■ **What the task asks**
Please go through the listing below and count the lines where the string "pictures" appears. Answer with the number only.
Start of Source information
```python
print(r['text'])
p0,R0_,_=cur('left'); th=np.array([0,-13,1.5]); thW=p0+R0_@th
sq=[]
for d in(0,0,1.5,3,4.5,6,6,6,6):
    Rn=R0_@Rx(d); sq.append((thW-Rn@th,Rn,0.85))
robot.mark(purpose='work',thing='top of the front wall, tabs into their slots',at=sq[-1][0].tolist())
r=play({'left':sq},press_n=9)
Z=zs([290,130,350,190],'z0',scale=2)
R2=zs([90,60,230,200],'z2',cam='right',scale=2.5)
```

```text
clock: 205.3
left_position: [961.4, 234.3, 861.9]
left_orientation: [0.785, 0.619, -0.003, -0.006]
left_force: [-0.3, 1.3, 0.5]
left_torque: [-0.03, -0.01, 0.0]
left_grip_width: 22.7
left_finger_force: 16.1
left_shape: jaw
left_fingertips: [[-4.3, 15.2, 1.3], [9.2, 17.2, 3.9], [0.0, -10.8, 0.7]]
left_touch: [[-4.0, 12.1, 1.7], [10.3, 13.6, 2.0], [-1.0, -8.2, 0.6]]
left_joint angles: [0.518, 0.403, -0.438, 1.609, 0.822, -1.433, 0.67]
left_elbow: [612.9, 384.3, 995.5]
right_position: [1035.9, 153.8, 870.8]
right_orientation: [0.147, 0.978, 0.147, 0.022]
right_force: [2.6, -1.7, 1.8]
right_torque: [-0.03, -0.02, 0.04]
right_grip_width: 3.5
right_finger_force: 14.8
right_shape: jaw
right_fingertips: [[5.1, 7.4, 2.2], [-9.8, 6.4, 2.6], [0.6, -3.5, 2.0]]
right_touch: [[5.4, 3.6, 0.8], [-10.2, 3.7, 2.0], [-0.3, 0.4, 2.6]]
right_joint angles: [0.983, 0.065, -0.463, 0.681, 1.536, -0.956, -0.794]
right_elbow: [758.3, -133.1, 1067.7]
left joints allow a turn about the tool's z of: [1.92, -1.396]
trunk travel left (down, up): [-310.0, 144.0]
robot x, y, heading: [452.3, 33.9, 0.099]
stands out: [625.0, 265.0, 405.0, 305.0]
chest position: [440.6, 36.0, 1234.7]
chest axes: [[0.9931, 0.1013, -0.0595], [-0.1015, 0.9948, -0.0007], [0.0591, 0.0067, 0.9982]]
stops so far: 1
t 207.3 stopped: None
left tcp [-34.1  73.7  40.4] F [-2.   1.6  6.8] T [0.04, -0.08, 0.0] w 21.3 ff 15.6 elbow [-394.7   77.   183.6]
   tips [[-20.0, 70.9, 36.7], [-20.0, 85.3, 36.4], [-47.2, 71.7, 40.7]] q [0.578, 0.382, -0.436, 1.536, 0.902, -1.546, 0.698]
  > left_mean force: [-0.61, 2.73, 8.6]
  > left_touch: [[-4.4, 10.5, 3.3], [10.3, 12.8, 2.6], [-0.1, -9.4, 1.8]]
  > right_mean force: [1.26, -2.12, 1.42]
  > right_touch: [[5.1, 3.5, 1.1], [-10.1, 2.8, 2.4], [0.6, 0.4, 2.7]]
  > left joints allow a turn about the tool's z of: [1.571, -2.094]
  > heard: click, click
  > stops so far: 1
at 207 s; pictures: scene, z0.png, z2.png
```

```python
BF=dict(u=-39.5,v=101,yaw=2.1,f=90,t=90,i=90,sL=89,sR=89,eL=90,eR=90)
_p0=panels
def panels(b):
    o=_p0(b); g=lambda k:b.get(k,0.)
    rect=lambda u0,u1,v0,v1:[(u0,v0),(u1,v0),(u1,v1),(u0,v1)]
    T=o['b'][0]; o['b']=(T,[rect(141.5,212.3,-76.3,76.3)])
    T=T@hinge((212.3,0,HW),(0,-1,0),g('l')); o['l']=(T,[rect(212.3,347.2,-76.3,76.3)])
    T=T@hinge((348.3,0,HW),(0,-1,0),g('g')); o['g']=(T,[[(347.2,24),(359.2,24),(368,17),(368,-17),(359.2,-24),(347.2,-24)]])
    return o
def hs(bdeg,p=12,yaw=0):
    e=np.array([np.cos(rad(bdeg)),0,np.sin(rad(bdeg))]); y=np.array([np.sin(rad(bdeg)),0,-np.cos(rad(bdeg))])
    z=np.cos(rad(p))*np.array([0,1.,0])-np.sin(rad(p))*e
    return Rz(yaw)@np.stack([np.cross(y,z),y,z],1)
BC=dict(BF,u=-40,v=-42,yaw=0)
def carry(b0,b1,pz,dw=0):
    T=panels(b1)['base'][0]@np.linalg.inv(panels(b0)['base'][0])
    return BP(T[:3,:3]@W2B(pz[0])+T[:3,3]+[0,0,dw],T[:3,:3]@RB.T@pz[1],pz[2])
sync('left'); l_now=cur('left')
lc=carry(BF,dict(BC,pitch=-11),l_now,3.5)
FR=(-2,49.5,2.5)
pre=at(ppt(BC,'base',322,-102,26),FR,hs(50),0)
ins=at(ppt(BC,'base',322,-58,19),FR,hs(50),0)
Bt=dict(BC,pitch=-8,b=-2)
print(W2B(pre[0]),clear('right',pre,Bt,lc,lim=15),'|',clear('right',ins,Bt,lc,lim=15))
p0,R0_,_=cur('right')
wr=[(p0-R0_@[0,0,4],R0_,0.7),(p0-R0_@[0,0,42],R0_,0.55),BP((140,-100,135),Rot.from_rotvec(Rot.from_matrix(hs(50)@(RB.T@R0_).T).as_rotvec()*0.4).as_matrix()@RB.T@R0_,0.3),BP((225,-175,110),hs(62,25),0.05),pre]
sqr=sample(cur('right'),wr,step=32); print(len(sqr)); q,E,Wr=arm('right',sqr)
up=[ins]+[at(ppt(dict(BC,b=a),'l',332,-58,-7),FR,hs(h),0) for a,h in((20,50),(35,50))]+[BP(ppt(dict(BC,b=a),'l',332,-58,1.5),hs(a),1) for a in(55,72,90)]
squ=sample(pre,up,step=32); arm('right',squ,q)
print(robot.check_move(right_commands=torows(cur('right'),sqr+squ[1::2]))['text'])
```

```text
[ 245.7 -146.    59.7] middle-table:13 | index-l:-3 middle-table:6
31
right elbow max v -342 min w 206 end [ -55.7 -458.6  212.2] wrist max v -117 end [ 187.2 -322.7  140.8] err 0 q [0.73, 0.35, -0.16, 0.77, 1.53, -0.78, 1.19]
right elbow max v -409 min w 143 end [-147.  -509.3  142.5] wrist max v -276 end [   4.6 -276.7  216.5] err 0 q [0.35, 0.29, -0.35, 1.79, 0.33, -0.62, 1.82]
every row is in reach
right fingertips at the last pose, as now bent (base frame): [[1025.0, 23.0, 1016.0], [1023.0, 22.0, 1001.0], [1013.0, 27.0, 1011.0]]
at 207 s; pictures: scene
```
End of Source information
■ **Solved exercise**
2